Not so much because he would have abused certain women: that has not been established at all and Rupnik is innocent until final judgement, like anyone else - despite the existence of psycho-blogs that defame for free, that label cardinals as “por*-cardinal” and former Jesuits as “abusers”. What truly scandalises the clergy is this: if any other priest, anywhere in the world, had been accused of even half of what has been attributed to Rupnik, he would already have been dismissed from the clerical state - not protected in this way. We know perfectly well that most priests do not even get to the opening of a trial: they are suspended immediately. “We’ll see later,” they are told. Here, instead, they do not even want to reach a trial: they drag this out absurdly and without justification.
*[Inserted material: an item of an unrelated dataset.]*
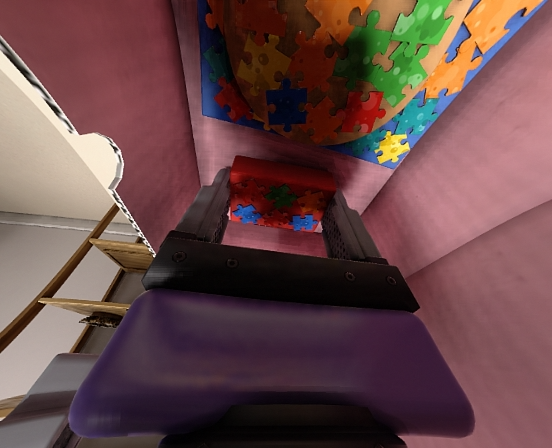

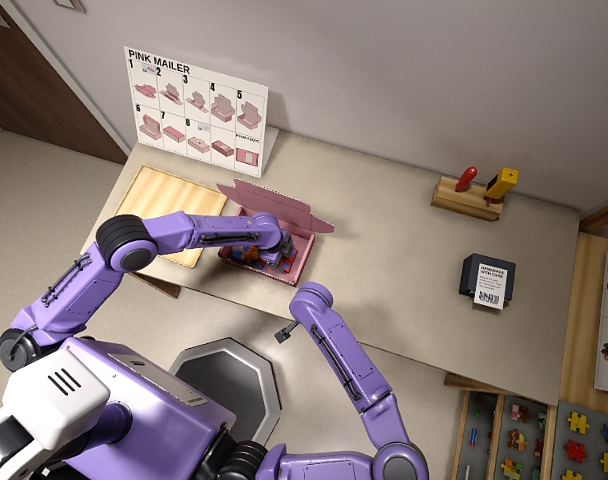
The rite as an alibi, the Council in the crosshairs
In short, these groups sold Traditionis Custodes as “the persecution of the Vetus Ordo”. And as if that were not enough, some cardinals - and everyone knows who they are - passed to pseudo-journalists in the United States, fiercely loyal to Trump and rather less so to the Pope, the reports presented during the extraordinary consistory, achieving exactly what Pope Leo wanted to avoid at all costs: fuelling divisions. Those papers were circulated with a precise aim: to make the idea take root that Roche wanted to “wage war on the Old Rite”, when in reality, reading the very texts, it is clear that the knot is not the rite, but the ecclesial posture of certain communities: for many of them the Second Vatican Council would have been a disaster and the new Mass would not be as valid as the old.
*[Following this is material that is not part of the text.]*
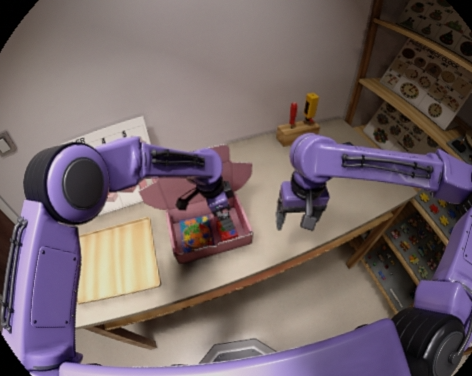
Not by chance, one of the conditions set by Traditionis Custodes was crystal clear: “the bishop is to ensure that these groups do not deny the validity and the legitimacy of the liturgical reform, the dictates of the Second Vatican Council, and the Magisterium of the Supreme Pontiffs”. In short: one thing is to take seriously what Benedict XVI also denounced repeatedly, namely that the Council was pulled this way and that by different factions, often violated by those who invoked it to legitimise practices and drifts not even remotely contemplated in the conciliar documents; quite another, very different thing is to claim that the Council - that is, its texts - is a disaster. One thing is to say that the Mass of St Paul VI is often celebrated badly; another is to insinuate that it is “less valid” than the other, and that the rite is poorly structured.
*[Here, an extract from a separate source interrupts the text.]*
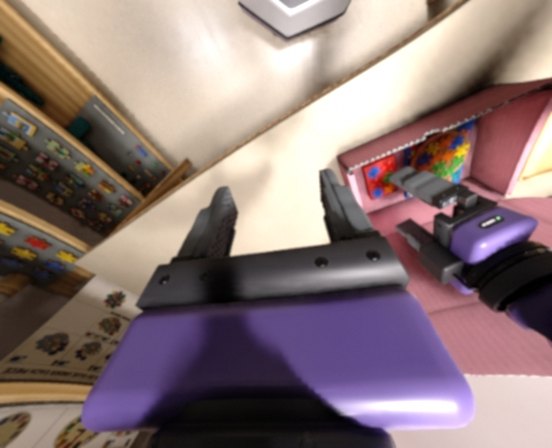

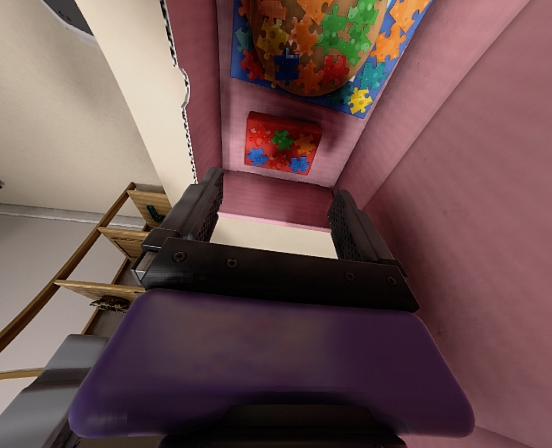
The inability to discern and educate
The problem is that these Taliban-style groups end up mirroring, in reverse, the very same vice we contest in certain seminaries: twenty-year-old young clerics who arrive in settings where the atmosphere is the opposite, with rectors and formators who wield the Council to peddle absurd theories never arrived at, nor even conceived, in any conciliar document. Then, to these poor lads, the same formators throw “rigidity” in their faces. Well, of course: they are rigid - they are twenty! Try having a conversation with an enterprising young person building their future and launching a start-up, and you will see whether they are not rigid. At twenty you have to be rigid, determined. Good. Bring it on. At twenty, if someone you respect keeps telling you that you must wear a cassock even to go to bed, you wear it; and if they drill into you that not wearing a long-sleeved shirt is a sin, you wear nothing but long sleeves. As a result, you end up branding as enemies all those who do not conform. It is physiological: you are twenty. You have to grow, you have to gain experience, you have to soften, until you understand that the world is not an infantile alternation of black and white. At twenty, let us repeat it, it is normal.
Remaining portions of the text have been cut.